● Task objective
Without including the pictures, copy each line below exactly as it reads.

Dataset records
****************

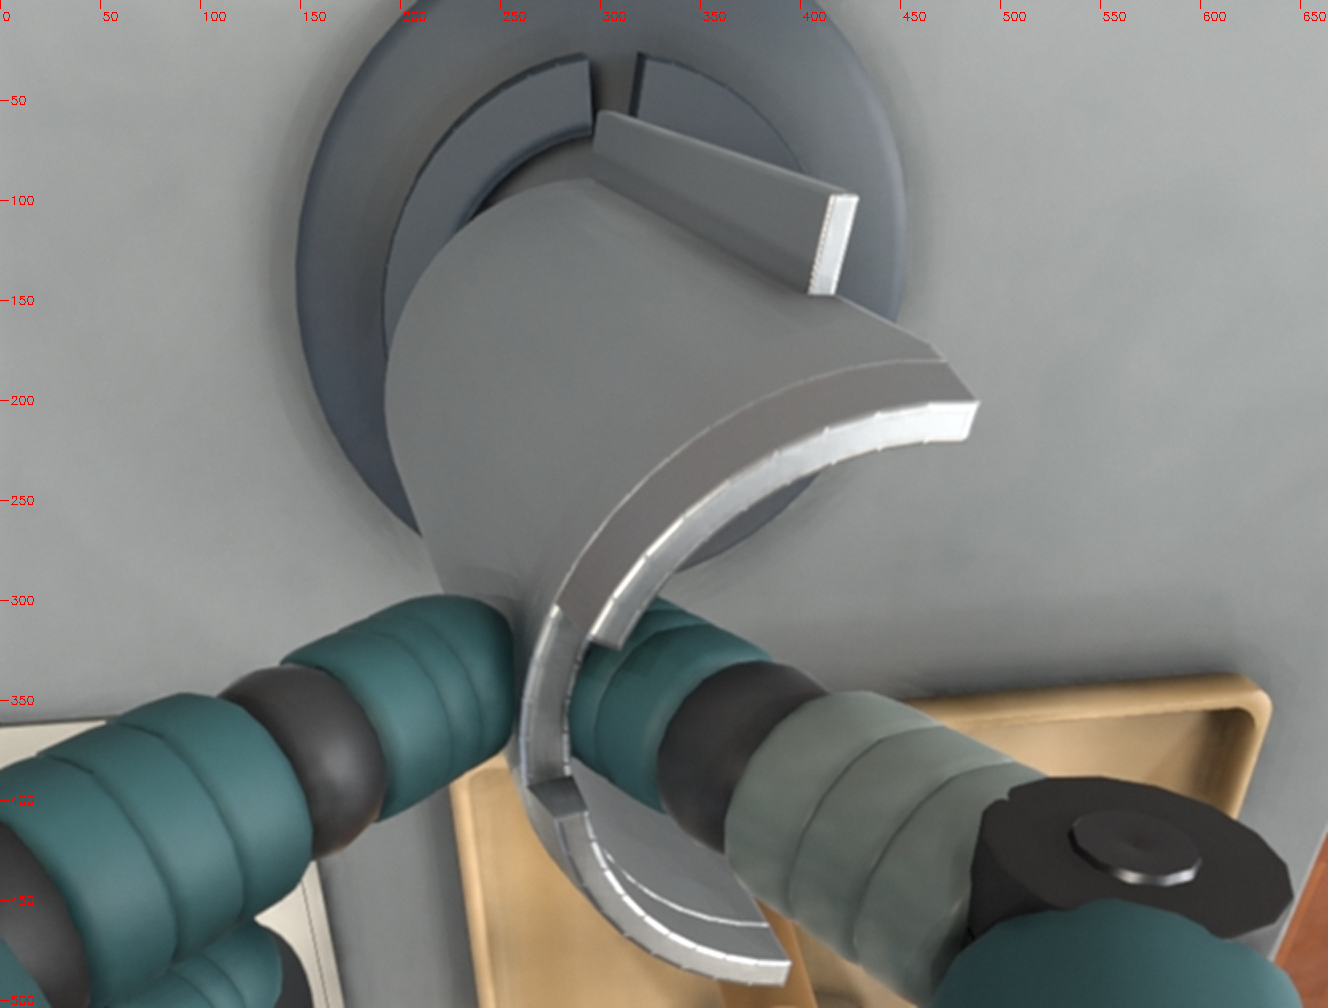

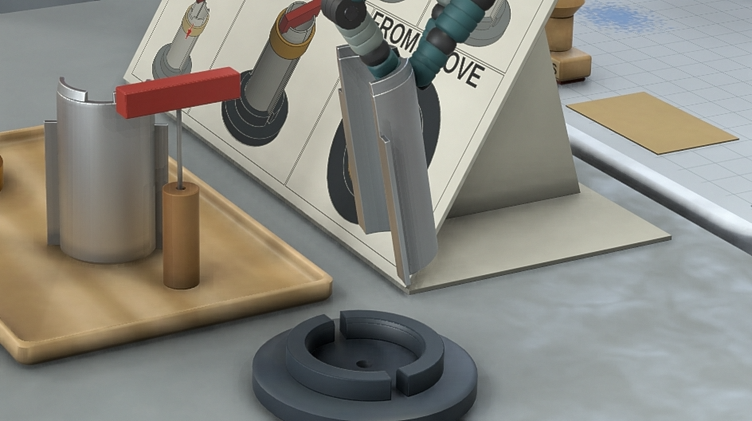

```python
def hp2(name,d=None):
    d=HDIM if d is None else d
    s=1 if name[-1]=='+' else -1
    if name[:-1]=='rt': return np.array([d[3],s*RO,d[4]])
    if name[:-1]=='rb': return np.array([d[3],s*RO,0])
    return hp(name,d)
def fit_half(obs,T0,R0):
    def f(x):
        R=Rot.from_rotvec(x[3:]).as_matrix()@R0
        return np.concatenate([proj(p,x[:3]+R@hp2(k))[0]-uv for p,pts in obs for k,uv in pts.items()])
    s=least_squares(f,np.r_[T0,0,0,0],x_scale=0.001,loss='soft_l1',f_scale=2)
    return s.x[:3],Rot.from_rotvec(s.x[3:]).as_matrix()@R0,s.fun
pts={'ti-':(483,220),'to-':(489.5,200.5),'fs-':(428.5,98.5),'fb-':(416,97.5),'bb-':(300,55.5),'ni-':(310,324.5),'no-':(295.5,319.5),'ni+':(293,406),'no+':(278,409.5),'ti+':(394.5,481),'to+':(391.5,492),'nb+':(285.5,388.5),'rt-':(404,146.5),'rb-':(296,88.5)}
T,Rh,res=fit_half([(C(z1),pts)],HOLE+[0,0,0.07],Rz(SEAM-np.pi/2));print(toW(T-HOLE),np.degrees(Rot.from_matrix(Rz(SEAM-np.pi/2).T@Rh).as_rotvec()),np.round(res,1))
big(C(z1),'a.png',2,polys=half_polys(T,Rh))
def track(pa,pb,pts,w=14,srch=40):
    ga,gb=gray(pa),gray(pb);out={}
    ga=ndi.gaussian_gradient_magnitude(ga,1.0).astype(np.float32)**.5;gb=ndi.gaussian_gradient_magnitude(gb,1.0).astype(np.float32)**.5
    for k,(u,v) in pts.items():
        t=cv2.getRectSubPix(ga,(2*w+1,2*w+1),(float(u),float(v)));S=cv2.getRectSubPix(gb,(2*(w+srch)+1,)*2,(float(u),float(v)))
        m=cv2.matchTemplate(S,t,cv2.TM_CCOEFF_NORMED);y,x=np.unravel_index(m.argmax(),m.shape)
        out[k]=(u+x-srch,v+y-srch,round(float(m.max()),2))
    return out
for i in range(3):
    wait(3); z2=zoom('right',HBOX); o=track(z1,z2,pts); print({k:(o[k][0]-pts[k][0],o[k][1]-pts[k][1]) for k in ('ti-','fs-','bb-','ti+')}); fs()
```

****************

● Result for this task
```python
def hp2(name,d=None):
    d=HDIM if d is None else d
    s=1 if name[-1]=='+' else -1
    if name[:-1]=='rt': return np.array([d[3],s*RO,d[4]])
    if name[:-1]=='rb': return np.array([d[3],s*RO,0])
    return hp(name,d)
def fit_half(obs,T0,R0):
    def f(x):
        R=Rot.from_rotvec(x[3:]).as_matrix()@R0
        return np.concatenate([proj(p,x[:3]+R@hp2(k))[0]-uv for p,pts in obs for k,uv in pts.items()])
    s=least_squares(f,np.r_[T0,0,0,0],x_scale=0.001,loss='soft_l1',f_scale=2)
    return s.x[:3],Rot.from_rotvec(s.x[3:]).as_matrix()@R0,s.fun
pts={'ti-':(483,220),'to-':(489.5,200.5),'fs-':(428.5,98.5),'fb-':(416,97.5),'bb-':(300,55.5),'ni-':(310,324.5),'no-':(295.5,319.5),'ni+':(293,406),'no+':(278,409.5),'ti+':(394.5,481),'to+':(391.5,492),'nb+':(285.5,388.5),'rt-':(404,146.5),'rb-':(296,88.5)}
T,Rh,res=fit_half([(C(z1),pts)],HOLE+[0,0,0.07],Rz(SEAM-np.pi/2));print(toW(T-HOLE),np.degrees(Rot.from_matrix(Rz(SEAM-np.pi/2).T@Rh).as_rotvec()),np.round(res,1))
big(C(z1),'a.png',2,polys=half_polys(T,Rh))
def track(pa,pb,pts,w=14,srch=40):
    ga,gb=gray(pa),gray(pb);out={}
    ga=ndi.gaussian_gradient_magnitude(ga,1.0).astype(np.float32)**.5;gb=ndi.gaussian_gradient_magnitude(gb,1.0).astype(np.float32)**.5
    for k,(u,v) in pts.items():
        t=cv2.getRectSubPix(ga,(2*w+1,2*w+1),(float(u),float(v)));S=cv2.getRectSubPix(gb,(2*(w+srch)+1,)*2,(float(u),float(v)))
        m=cv2.matchTemplate(S,t,cv2.TM_CCOEFF_NORMED);y,x=np.unravel_index(m.argmax(),m.shape)
        out[k]=(u+x-srch,v+y-srch,round(float(m.max()),2))
    return out
for i in range(3):
    wait(3); z2=zoom('right',HBOX); o=track(z1,z2,pts); print({k:(o[k][0]-pts[k][0],o[k][1]-pts[k][1]) for k in ('ti-','fs-','bb-','ti+')}); fs()
```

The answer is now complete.